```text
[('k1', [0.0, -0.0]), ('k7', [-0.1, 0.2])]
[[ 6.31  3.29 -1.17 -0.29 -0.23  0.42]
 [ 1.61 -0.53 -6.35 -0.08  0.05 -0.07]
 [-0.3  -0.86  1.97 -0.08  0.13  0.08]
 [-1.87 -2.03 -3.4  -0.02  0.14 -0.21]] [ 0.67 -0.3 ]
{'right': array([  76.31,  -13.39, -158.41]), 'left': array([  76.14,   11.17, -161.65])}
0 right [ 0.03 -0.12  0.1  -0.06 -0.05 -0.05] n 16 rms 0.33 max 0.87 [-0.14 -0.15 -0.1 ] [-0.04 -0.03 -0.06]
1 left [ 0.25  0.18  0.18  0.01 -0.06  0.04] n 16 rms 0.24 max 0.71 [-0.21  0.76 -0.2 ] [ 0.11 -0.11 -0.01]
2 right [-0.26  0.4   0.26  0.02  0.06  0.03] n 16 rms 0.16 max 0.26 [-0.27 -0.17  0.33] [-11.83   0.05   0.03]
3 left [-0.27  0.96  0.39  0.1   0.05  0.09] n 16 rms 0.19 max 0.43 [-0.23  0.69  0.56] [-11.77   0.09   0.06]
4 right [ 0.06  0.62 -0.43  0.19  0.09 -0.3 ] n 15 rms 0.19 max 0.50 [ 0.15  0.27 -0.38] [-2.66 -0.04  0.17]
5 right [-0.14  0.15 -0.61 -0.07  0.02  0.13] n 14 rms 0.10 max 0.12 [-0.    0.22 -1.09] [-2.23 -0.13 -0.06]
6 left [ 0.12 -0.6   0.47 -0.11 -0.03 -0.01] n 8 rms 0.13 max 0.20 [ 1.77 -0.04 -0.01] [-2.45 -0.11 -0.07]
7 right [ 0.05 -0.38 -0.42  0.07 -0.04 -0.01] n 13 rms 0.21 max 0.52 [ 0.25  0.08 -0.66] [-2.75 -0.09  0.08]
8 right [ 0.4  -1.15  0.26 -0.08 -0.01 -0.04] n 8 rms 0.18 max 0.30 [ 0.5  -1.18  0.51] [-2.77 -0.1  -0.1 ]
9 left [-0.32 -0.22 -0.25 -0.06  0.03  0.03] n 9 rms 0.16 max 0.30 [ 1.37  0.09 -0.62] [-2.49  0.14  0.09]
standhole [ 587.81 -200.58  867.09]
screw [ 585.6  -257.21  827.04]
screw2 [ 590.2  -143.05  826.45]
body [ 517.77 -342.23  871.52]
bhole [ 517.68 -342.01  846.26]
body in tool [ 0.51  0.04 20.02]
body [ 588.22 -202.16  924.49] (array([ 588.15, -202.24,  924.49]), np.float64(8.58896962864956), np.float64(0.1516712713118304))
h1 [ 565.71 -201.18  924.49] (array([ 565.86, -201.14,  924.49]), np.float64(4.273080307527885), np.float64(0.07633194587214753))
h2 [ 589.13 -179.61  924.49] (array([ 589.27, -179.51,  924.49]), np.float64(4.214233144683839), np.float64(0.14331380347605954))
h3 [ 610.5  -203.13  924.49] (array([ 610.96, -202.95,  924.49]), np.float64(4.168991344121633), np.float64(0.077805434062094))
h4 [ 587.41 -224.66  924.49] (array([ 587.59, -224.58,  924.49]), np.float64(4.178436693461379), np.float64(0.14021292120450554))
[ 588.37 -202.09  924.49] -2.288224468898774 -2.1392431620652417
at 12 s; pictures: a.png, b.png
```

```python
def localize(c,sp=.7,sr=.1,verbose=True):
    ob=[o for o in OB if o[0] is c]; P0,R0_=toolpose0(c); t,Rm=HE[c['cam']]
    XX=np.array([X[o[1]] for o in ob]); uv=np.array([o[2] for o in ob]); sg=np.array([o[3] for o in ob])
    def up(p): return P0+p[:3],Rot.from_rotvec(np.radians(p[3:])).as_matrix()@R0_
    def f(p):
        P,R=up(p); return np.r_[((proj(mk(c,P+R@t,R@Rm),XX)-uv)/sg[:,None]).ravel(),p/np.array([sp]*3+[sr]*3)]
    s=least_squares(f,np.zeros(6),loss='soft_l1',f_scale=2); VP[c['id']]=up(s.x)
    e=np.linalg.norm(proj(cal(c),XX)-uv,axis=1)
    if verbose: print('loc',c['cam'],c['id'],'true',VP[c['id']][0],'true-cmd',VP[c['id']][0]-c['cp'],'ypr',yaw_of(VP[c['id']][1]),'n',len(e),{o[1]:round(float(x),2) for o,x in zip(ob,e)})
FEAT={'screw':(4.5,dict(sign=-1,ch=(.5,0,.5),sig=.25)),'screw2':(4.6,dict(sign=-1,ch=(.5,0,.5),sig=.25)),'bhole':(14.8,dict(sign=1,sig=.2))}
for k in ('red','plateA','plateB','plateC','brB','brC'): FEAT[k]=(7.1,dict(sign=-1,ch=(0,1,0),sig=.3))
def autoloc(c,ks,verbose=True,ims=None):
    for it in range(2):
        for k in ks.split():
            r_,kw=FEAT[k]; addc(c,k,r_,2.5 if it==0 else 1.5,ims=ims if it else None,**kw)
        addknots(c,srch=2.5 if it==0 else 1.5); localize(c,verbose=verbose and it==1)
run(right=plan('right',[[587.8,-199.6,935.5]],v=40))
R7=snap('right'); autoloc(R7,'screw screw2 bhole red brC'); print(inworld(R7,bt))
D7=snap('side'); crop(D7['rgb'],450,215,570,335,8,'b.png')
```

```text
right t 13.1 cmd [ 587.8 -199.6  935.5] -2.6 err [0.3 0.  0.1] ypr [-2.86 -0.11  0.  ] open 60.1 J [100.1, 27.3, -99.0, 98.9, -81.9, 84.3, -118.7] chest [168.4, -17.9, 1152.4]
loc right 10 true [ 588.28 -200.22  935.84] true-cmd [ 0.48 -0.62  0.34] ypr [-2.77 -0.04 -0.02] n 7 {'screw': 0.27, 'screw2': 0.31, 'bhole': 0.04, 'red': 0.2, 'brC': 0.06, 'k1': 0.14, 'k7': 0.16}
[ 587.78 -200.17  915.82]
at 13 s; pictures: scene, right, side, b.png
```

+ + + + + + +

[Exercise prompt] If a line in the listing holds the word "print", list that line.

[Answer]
    if verbose: print('loc',c['cam'],c['id'],'true',VP[c['id']][0],'true-cmd',VP[c['id']][0]-c['cp'],'ypr',yaw_of(VP[c['id']][1]),'n',len(e),{o[1]:round(float(x),2) for o,x in zip(ob,e)})
R7=snap('right'); autoloc(R7,'screw screw2 bhole red brC'); print(inworld(R7,bt))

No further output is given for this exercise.